According to the prevalent interpretation of the film, Valerie does indeed know, because what we see are the fantasies of a girl on the verge of womanhood. The Freudian/surrealist shtick is definitely there: we open and close on Valerie viewed from above asleep; very near the beginning we see drops of blood fall onto daisies under her feet, and so forth. So the hoydens on whom Valerie spies frolicking in the river, dropping fish into their décolleté, or sweetheart-cum-brother Orlík, or the bewildering array of parental avatars who alternate between bloodless ghouls, and buff young objects of desire, are all pretty much a function of Valerie’s particularly lurid family romance. But, while there is certainly a lot of voyeurism and projection going on, it would be a shame to simply explain the film in this, or in any other way. Why does a band of flagellants burst onto the square with a sudden fury, lash the water of the fountain, give chase to Orlík, then just as suddenly saunter off with their arms round each other, carousing merrily? Why does Father Gracián (Jan Klusák building on the range of camp creepiness already evidenced in The Party and the Guests) bear down on his doe-eyed prey, sashaying and ripping open his cassock to reveal a necklace of big pearly tropical seashells? One might as well ask why Christopher Lee looks the way he does as he leads the cortège/bacchanale that will end with Edward Woodward as chicken in a basket.

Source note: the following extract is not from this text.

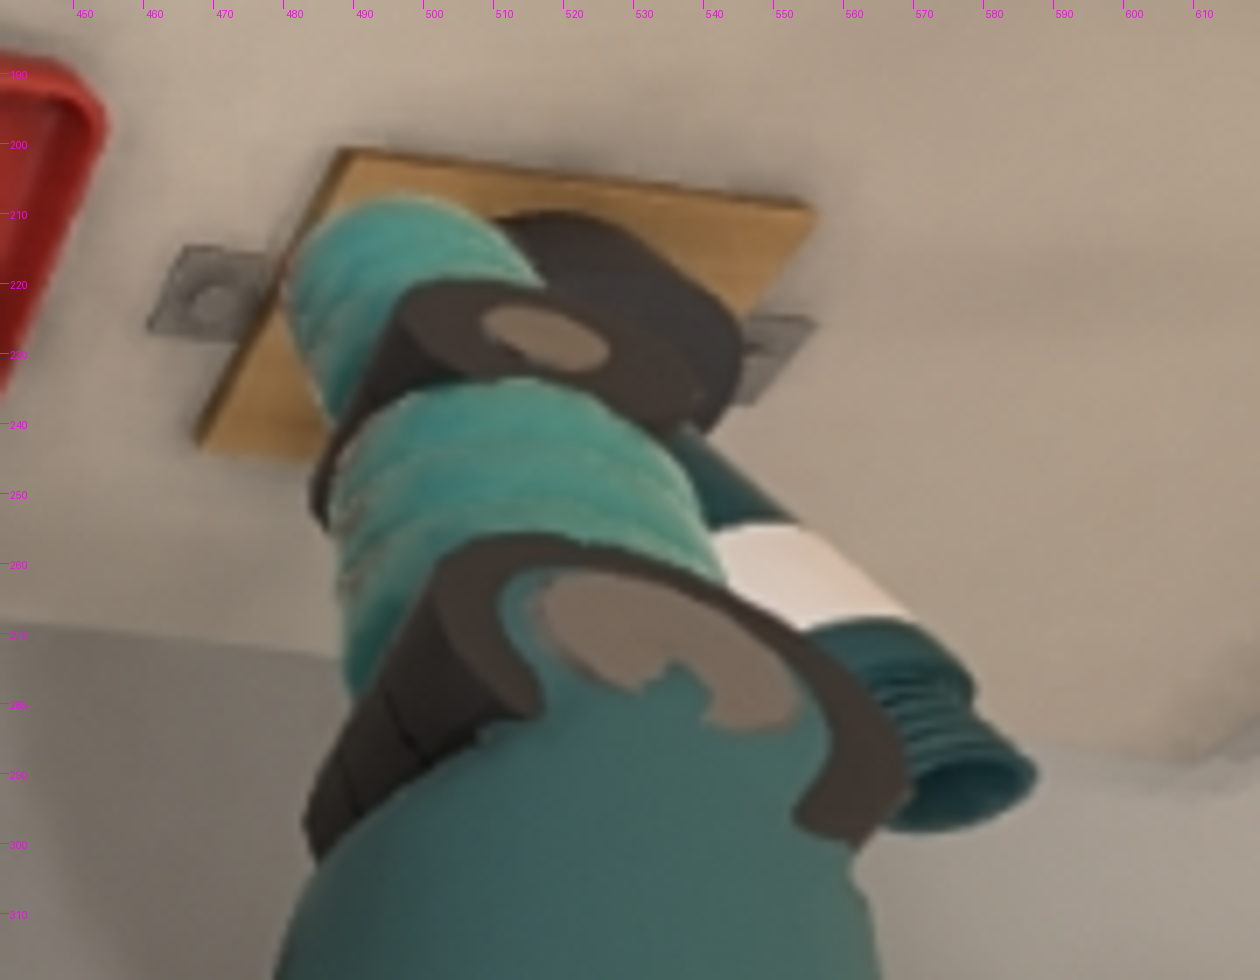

The film does, however, realise a world that is all its own by virtue of its intense vision of colour and texture. Father Gracián’s necklace, then, while not straightforwardly symbolic of anything, can be read against some of the film’s most insistent visual preoccupations. The shiny white shells against wiry black chest hair repeat, texturally, the glint of teeth between bearded yet rosy lips. Engorged (red) life palpitates next to (white) dead matter; and it is not always easy to say which is more beautiful, which more disquieting, or indeed which is which. Costume designer Helena Anýzová, who manages to pack at least three roles into one of only two outings as an actress (she also appears in The Cremator), pretty much runs the gamut. As Valerie’s Grandmother, she seems to have been run over by a giant paint-roller while her bone china-white house was being decorated. As ‘Elsa’, essentially a vampirically rehydrated Grandma, all rosy lips and lush red hair, she is a more alarmingly rapacious prospect. Yet, as Valerie’s long-lost mother, she radiates the same ruddy palette as Elsa. The family reunion scene has, at one and the same time, all the innocence of an old GDR television fairy tale adaptation, and all the disquiet of the phrase ‘a still unsplit pomegranate’ issuing from the sweeping black cape and white gloves of a vampire-priest haranguing a group of docile virgins from a beetling pulpit.

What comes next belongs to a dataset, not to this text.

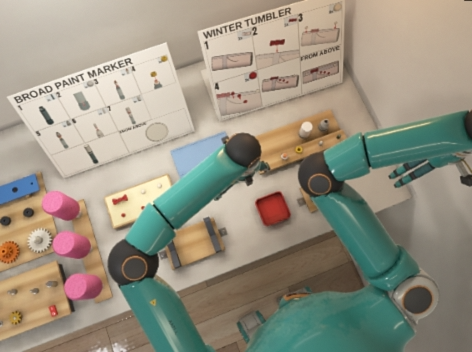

In one of the film’s most strikingly composed shots, Valerie sits down to eat with Grandmother and Father Gracian at a table in a meadow above a lake. Her ‘innocent’ white, the matt emulsion of her guardian, and the greasepaint against black of the priest, all stand out weirdly against a magnificent backdrop composed of equal bands of lime and slate, pre-storm iridescent, as meadow and lake are captured in a dramatically flattened depth of field. The film revolves around this sort of intensity of tableau. Director Jires shows scant regard for notions of continuity of location, or normal rules of shot-reverse-shot. It would be impossible to map Valerie. Yet the persistent idiosyncracy of vision – saturated colours, dramatic angles and deep shots framed by intervening branches and cobwebs – fashion a little world that is fully realised within its own terms and will haunt many a viewer.

Stephen Thomson

One thought on “VALERIE AND HER WEEK OF WONDERS”

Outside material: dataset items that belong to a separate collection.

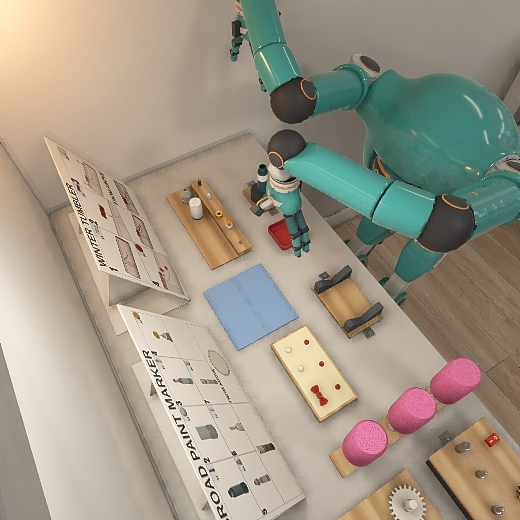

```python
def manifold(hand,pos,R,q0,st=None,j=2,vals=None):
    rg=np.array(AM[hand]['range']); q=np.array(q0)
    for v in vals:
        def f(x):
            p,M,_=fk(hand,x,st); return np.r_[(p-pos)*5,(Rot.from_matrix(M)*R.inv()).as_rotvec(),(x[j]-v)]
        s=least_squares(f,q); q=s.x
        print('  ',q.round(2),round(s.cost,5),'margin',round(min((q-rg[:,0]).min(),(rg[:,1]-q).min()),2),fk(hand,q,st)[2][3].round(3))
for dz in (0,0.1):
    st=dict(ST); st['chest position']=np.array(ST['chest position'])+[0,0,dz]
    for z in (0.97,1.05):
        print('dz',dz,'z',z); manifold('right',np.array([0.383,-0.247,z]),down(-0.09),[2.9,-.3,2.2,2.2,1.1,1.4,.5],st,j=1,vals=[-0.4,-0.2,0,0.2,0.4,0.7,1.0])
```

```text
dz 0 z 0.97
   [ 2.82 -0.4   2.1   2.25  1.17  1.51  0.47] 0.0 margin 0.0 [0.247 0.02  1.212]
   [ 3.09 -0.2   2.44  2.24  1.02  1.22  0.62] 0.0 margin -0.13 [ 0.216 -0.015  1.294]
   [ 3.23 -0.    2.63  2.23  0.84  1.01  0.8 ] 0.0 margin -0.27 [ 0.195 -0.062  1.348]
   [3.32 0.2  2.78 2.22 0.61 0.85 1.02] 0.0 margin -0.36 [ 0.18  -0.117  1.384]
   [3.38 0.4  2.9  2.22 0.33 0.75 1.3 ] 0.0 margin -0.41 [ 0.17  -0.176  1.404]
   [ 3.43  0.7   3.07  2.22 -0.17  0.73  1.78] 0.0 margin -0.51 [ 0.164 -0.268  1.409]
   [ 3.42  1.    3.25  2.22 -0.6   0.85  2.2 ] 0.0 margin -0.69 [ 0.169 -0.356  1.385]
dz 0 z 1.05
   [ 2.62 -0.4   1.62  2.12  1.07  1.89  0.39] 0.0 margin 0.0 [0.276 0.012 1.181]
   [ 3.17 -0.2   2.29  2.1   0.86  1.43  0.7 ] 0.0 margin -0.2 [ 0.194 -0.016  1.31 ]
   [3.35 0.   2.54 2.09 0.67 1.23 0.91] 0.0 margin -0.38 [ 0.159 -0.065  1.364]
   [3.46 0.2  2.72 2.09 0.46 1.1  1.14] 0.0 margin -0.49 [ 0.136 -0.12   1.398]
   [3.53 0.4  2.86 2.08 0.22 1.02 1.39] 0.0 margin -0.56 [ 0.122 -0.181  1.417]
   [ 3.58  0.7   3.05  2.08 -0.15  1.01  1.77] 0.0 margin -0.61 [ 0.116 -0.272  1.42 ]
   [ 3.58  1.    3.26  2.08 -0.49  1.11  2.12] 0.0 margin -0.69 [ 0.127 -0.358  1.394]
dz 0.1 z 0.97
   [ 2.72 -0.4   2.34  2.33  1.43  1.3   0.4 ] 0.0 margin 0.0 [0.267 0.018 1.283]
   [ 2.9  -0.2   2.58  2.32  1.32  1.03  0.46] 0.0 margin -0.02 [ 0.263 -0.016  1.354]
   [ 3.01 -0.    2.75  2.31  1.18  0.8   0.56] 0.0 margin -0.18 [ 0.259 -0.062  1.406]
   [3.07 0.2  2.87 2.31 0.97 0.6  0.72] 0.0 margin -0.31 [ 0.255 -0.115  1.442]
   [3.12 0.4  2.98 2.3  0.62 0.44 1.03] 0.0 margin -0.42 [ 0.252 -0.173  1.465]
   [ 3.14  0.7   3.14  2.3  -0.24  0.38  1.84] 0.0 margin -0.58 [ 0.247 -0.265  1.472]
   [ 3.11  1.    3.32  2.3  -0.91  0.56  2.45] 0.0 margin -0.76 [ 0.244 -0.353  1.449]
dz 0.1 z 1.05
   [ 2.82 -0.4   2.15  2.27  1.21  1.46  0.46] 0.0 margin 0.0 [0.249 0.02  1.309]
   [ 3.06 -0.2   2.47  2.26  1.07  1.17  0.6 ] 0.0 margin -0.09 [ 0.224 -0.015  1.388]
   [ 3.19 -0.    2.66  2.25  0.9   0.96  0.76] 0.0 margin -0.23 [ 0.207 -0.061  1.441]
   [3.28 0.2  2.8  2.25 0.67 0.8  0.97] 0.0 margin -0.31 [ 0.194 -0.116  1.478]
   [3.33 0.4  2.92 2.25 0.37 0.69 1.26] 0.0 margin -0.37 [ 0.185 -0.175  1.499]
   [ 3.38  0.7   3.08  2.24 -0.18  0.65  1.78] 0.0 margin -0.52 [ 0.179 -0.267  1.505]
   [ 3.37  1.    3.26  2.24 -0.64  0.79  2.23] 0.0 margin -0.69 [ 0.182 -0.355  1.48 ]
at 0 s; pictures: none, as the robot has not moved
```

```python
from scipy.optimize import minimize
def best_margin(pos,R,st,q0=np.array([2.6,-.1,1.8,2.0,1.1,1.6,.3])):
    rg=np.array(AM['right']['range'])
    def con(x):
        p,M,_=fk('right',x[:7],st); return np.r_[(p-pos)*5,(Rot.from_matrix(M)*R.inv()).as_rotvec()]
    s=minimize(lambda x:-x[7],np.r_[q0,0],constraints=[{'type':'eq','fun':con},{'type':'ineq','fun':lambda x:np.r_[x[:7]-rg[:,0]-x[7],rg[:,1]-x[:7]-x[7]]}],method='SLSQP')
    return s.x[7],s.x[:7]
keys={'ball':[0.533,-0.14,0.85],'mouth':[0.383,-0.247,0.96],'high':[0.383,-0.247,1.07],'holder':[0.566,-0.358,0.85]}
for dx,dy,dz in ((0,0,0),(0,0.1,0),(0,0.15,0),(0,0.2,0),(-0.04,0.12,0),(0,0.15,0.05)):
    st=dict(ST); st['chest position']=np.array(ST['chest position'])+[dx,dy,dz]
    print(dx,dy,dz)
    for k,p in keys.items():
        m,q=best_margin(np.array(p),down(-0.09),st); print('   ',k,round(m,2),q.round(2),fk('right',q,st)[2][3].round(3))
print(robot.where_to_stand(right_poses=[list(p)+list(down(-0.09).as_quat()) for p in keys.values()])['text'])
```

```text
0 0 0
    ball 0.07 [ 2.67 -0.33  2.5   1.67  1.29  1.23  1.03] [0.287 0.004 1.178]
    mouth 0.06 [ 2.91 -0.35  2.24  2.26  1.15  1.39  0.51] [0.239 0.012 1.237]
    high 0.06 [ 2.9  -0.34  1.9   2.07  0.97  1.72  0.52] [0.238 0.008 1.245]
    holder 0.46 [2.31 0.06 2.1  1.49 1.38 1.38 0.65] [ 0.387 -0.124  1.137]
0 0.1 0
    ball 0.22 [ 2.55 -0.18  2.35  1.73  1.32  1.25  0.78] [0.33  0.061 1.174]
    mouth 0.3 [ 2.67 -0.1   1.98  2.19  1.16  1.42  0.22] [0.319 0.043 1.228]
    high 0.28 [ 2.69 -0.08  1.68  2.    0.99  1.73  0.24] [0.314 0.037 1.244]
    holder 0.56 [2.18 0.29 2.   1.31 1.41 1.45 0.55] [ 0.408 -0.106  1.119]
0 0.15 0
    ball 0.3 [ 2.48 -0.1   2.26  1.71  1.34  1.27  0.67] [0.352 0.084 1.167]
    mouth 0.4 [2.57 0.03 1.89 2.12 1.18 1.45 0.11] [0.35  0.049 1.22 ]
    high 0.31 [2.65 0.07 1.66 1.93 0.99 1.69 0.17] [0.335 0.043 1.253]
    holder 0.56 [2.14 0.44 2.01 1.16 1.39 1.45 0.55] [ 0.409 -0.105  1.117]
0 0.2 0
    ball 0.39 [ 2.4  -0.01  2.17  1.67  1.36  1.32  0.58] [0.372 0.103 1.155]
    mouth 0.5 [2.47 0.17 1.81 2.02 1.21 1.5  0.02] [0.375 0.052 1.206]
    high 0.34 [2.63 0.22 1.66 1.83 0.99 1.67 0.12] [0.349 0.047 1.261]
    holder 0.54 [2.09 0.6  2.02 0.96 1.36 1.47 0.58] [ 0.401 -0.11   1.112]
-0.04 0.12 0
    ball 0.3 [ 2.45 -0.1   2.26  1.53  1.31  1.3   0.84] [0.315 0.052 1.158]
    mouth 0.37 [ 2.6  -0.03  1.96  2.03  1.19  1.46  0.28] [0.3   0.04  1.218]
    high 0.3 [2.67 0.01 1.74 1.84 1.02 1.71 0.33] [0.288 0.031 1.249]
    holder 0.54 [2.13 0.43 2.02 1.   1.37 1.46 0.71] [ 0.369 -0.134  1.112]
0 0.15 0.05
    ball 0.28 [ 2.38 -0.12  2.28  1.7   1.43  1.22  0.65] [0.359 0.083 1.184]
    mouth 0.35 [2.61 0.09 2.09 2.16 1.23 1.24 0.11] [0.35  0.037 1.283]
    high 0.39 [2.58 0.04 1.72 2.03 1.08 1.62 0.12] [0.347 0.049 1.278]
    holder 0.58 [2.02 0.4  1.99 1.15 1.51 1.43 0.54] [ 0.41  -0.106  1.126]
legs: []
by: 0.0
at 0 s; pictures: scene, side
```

  1. Absolutely stunning visual masterpiece. I think Father gracian’s seashell necklace was to indicate he is not a true man of the cloth but involved in occult practices (which he was). Every scene I believe has a hidden thread which conects with the next. The flagellants were indicating there was something wrong with Valerie and Orlik being lovey dovey: later we learn they are brother and sister. Inspired film all round.